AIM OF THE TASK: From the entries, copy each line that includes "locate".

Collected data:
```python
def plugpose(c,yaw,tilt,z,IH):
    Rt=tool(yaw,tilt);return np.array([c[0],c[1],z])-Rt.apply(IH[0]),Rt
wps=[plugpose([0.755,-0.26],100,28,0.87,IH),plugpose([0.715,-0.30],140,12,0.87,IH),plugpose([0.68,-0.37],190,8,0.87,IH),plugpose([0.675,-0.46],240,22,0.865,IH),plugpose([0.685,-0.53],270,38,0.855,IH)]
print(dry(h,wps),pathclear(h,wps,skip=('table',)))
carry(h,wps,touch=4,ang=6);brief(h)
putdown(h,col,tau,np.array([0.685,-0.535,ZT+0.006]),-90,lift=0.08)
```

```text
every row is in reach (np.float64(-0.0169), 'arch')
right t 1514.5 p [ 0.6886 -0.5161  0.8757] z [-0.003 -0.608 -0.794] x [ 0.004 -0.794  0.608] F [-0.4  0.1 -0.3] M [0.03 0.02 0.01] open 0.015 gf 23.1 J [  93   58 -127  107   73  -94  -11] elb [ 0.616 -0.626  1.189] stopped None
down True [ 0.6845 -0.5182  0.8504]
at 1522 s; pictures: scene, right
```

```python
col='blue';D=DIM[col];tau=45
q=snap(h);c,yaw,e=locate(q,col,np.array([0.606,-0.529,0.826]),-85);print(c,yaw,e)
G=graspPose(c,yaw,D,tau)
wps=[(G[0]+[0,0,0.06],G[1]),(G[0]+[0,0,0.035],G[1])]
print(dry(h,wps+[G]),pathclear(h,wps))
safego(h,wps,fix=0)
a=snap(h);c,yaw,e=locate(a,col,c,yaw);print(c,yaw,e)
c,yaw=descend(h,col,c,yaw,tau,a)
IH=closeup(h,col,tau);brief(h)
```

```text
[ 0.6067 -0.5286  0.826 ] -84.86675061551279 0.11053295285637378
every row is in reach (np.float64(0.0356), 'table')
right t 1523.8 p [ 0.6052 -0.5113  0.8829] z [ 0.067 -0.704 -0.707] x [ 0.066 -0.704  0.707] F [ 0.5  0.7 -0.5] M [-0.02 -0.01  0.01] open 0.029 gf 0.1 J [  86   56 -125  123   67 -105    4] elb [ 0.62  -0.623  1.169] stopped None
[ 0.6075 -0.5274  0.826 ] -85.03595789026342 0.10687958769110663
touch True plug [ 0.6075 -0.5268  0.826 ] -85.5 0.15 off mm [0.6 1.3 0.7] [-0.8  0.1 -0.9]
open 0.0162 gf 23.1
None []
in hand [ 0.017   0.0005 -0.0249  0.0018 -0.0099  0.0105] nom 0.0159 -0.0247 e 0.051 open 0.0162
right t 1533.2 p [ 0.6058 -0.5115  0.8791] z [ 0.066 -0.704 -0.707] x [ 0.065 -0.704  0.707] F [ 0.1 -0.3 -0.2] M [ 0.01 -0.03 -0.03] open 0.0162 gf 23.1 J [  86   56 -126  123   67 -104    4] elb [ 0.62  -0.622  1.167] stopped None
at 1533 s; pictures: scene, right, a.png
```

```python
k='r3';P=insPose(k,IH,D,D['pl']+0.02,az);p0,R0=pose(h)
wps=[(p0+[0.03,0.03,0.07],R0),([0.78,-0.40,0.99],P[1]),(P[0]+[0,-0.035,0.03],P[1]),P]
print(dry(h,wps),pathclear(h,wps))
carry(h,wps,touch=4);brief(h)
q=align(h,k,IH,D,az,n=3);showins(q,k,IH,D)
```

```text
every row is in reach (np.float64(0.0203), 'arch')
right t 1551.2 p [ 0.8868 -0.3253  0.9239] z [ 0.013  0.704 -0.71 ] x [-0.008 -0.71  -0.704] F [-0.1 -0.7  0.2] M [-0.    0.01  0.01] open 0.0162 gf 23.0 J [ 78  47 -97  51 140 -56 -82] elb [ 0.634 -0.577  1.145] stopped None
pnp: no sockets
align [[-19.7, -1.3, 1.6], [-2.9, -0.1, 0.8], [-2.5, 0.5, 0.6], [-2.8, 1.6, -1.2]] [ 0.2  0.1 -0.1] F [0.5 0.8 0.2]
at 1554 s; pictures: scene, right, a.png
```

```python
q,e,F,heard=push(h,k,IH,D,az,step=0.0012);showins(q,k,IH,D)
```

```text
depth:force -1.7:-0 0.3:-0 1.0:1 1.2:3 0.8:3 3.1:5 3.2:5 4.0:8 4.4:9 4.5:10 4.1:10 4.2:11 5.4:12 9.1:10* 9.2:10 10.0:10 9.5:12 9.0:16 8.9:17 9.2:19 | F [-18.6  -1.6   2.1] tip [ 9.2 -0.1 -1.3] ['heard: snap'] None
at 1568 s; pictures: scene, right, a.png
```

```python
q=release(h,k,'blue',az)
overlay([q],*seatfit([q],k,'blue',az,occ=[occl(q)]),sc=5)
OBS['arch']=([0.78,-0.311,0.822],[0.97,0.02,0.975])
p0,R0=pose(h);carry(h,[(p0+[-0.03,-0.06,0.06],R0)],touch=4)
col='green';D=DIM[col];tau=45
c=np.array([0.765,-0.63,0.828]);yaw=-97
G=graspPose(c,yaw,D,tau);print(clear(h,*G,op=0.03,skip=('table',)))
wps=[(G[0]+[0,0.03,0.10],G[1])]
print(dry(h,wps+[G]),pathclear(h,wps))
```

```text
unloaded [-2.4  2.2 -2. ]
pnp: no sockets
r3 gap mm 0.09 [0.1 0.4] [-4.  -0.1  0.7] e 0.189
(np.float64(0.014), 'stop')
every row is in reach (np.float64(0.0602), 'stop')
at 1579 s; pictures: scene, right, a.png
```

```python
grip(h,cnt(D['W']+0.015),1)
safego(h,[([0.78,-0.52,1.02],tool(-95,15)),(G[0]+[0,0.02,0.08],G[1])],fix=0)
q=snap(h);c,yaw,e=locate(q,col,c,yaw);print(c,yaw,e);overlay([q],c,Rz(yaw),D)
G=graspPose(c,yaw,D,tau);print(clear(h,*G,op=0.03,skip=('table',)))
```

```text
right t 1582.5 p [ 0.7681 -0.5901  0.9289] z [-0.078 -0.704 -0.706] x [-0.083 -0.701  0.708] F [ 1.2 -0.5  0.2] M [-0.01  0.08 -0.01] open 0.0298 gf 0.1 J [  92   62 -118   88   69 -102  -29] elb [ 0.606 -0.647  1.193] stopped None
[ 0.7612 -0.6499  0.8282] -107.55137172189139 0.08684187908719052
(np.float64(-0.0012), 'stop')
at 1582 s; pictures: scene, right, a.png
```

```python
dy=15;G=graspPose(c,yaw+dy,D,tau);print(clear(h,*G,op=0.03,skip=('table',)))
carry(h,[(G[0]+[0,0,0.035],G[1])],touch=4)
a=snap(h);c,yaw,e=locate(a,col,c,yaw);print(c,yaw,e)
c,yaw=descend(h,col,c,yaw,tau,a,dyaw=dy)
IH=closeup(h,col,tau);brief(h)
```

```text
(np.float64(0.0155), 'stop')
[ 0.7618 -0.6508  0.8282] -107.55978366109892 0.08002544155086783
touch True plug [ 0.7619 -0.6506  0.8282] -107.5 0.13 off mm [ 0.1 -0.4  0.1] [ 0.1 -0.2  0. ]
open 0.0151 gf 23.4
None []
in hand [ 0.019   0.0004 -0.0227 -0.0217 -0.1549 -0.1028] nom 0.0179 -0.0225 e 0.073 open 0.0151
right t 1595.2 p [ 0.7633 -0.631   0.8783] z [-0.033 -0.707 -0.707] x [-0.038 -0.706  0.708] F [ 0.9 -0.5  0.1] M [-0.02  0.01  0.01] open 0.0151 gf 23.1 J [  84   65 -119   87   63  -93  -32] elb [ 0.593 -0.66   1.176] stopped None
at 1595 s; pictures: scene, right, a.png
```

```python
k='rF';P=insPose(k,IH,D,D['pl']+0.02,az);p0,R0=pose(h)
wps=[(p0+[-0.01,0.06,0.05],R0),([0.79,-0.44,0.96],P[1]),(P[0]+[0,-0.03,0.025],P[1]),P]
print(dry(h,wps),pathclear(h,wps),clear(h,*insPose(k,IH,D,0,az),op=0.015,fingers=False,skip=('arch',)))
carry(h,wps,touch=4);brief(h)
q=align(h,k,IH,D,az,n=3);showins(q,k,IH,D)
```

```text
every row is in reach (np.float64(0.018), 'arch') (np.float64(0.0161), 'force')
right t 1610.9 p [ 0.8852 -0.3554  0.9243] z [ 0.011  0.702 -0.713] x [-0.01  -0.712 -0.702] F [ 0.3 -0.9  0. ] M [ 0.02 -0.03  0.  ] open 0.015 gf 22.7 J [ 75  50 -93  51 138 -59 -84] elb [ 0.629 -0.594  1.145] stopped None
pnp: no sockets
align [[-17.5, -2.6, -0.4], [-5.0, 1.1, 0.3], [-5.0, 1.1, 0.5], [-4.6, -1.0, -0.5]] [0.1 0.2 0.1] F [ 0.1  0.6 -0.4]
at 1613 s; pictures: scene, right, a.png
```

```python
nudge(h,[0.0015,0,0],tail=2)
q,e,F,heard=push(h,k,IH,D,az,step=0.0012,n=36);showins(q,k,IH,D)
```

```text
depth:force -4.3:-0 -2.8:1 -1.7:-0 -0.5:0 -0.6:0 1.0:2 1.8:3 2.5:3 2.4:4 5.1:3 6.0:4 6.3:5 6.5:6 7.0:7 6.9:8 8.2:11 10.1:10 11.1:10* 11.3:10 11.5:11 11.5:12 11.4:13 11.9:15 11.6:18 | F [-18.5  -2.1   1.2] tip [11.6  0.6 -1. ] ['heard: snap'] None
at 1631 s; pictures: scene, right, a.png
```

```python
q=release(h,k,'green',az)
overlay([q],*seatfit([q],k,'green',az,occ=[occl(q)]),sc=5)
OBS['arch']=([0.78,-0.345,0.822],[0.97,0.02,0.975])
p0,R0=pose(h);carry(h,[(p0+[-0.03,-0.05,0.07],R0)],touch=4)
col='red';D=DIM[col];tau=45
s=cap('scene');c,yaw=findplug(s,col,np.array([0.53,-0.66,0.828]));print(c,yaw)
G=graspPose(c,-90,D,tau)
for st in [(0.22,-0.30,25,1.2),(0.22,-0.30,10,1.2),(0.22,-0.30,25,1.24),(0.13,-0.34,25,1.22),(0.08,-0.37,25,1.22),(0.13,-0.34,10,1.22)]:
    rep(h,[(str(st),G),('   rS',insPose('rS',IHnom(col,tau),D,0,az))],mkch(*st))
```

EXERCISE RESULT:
q=snap(h);c,yaw,e=locate(q,col,np.array([0.606,-0.529,0.826]),-85);print(c,yaw,e)
a=snap(h);c,yaw,e=locate(a,col,c,yaw);print(c,yaw,e)
q=snap(h);c,yaw,e=locate(q,col,c,yaw);print(c,yaw,e);overlay([q],c,Rz(yaw),D)
a=snap(h);c,yaw,e=locate(a,col,c,yaw);print(c,yaw,e)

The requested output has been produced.